Each of the divine attributes is both a cause for wonder at the majesty of God and a source of comfort for us in our daily lives.
This is particularly true of divine omnipresence, the reality that God is everywhere and is absent from no place.
Natural reason tells us this naturally follows from God’s very nature.
It’s also affirmed in Scripture. As Jeremiah 23:23-24 declares,
Am I a God near at hand only and not a God far off?
Can anyone hide in secret without my seeing them?
Do I not fill heaven and earth?
And also Psalm 139:7-9,
Where can I go from your spirit?
From your presence, where can I flee?
If I ascend to the heavens, you are there;
if I lie down in Sheol, there you are.
If I take the wings of dawn
and dwell beyond the sea.
That God must be omnipresent follows from nearly every other attribute. Some are obvious: Take His greatness. What could be greater than God? What could possibly be ‘larger’ than Him? What could possible contain Him? God is all-powerful.
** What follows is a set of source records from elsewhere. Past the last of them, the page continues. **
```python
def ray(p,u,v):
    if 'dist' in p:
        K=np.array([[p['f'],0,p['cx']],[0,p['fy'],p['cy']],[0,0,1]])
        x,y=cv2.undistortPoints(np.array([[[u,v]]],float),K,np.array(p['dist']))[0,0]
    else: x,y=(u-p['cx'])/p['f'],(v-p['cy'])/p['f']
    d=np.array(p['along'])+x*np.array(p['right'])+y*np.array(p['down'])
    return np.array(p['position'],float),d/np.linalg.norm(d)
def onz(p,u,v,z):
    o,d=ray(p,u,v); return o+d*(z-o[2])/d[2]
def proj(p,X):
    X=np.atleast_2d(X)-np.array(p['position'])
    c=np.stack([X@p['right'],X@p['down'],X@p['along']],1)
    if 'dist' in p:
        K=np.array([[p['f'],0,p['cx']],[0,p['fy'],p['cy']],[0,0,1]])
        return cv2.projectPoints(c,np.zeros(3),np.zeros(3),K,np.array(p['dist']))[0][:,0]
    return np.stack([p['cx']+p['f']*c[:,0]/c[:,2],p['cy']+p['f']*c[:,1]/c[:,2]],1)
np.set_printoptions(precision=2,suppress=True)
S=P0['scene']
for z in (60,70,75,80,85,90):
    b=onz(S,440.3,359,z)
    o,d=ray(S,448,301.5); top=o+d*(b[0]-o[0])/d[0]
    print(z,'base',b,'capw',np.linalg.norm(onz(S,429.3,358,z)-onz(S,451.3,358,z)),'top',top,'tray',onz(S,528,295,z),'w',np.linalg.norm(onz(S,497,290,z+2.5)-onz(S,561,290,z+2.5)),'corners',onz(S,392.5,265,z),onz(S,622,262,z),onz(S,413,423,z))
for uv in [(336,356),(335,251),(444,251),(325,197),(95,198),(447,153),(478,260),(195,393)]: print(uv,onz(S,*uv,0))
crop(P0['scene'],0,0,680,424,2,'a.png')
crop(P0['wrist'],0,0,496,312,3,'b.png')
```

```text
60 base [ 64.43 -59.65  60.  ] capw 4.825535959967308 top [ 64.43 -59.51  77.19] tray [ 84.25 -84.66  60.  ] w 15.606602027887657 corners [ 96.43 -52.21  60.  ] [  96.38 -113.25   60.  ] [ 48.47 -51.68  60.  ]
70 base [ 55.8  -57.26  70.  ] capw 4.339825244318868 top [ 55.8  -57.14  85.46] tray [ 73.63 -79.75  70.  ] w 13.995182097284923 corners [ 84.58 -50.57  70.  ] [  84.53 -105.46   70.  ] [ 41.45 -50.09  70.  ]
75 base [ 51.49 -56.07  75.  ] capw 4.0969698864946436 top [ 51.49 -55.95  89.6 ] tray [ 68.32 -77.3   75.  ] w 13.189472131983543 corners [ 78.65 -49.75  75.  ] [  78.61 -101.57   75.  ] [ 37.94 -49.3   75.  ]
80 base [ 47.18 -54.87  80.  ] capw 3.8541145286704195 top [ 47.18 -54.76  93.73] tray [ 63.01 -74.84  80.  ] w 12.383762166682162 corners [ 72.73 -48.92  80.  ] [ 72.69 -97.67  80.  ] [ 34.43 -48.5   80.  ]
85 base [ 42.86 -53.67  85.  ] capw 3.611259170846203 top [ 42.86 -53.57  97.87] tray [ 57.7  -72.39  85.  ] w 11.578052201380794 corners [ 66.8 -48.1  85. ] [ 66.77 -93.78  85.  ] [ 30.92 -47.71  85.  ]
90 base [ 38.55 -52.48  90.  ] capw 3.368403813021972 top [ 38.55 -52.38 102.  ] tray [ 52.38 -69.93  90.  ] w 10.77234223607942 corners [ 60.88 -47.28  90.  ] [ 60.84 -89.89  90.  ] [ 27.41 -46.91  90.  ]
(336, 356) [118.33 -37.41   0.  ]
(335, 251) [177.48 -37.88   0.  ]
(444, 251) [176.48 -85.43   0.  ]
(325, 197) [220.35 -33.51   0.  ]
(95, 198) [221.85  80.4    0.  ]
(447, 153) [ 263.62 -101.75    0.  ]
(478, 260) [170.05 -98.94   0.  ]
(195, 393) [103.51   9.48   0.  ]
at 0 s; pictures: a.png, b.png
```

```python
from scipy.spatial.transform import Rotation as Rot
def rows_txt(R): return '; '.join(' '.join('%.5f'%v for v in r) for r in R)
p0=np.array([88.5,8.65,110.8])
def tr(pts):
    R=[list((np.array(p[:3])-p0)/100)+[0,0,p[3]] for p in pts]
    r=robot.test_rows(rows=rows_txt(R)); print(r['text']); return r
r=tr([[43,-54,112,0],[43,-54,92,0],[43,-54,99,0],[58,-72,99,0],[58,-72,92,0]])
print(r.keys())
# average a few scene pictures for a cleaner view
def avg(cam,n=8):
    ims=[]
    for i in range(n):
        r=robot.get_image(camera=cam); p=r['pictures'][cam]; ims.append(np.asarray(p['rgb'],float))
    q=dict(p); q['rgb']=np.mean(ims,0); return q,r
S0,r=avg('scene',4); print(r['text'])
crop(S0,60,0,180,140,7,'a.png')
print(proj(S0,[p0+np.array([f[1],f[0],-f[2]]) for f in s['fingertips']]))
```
What could therefore be powerful enough to box Him?
Then there is God’s infinity. In terms of time we speak of His eternity. In terms of space we speak of His immensity. But remember, nothing can contain God, including conceptual categories. He does not merely have more time or more space than anything or anyone else. God is beyond time and space. His absolute transcendence is precisely what makes his immanence possible.
Another pathway to the same conclusion is through the attribute of simplicity. Everything around us compound: we are bodies and souls. All living things are compounds of cells. And most of the matter around us—the bacteria around on my desk, the plastic chair I am sitting in, the air I am breathing in, is comprised of molecules, which, in turn consist of atoms.
Even if we drill down to the smallest units of matter, quarks and leptons, they are ‘compound’ in the sense that they are complex. They have attributes and qualities. (A particle physicist will tell you there are six ‘flavors’ of quarks and leptons.)
But it is not so with God. He is absolute simplicity. First, this is because He is a pure spirit. He is not a body. He is not composed of matter. He created those things.
But this is so even with regards to His spiritual nature. God is His thoughts. Actually God does not think in the way we do. He does not ruminate. He does not toss and turn an idea over in His mind (to paraphrase Augustine). His thoughts are complete. So it is better to say God is His thought. And because His thought is complete we refer it to as the Word (as Augustine explains). God is His Word. The Word is God (John 1:1). Likewise God does not have love. God does not sometimes love and sometimes not. God is love (1 John 4:8).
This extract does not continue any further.